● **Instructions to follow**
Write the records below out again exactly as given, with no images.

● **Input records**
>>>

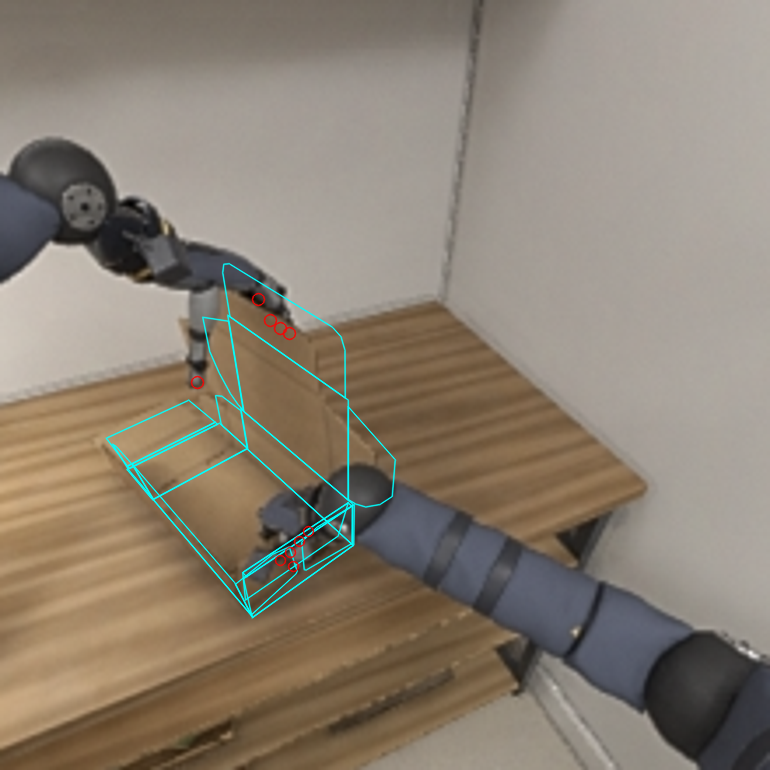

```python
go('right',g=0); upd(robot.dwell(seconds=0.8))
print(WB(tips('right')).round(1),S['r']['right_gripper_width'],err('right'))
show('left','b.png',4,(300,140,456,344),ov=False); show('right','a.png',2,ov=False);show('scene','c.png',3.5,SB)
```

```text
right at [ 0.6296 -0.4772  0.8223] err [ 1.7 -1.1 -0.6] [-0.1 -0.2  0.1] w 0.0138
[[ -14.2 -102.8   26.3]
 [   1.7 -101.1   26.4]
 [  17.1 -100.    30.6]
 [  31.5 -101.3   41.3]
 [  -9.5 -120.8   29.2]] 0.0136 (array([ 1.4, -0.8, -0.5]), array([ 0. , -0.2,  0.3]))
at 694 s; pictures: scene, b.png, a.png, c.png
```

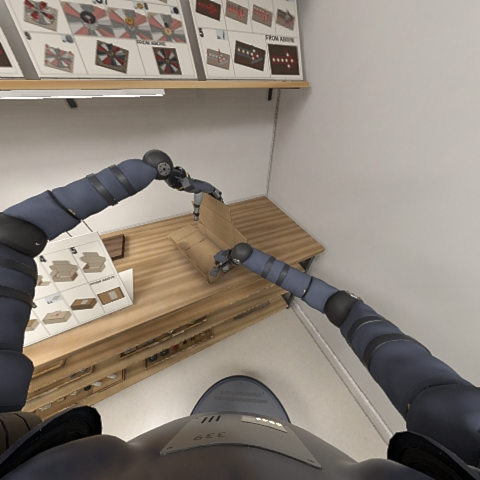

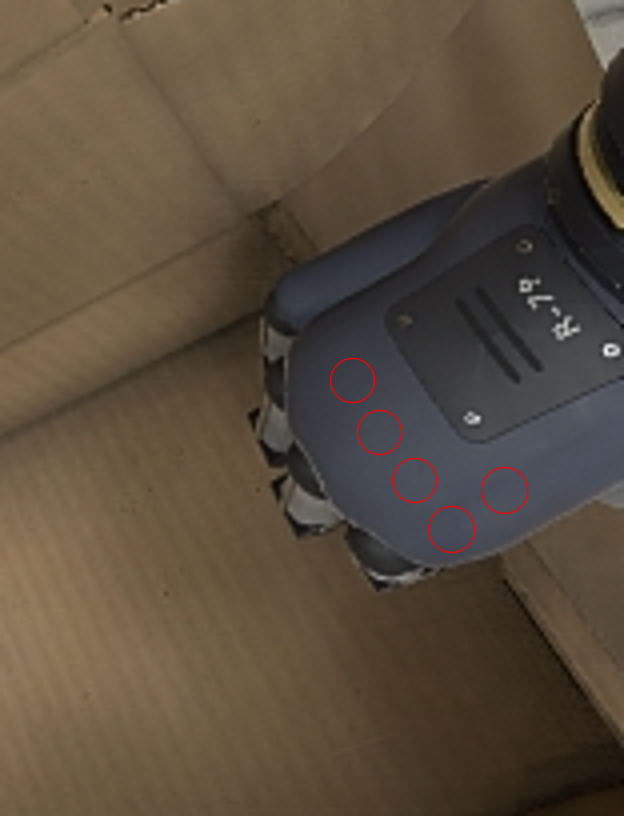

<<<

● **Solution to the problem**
```python
go('right',g=0); upd(robot.dwell(seconds=0.8))
print(WB(tips('right')).round(1),S['r']['right_gripper_width'],err('right'))
show('left','b.png',4,(300,140,456,344),ov=False); show('right','a.png',2,ov=False);show('scene','c.png',3.5,SB)
```

```text
right at [ 0.6296 -0.4772  0.8223] err [ 1.7 -1.1 -0.6] [-0.1 -0.2  0.1] w 0.0138
[[ -14.2 -102.8   26.3]
 [   1.7 -101.1   26.4]
 [  17.1 -100.    30.6]
 [  31.5 -101.3   41.3]
 [  -9.5 -120.8   29.2]] 0.0136 (array([ 1.4, -0.8, -0.5]), array([ 0. , -0.2,  0.3]))
at 694 s; pictures: scene, b.png, a.png, c.png
```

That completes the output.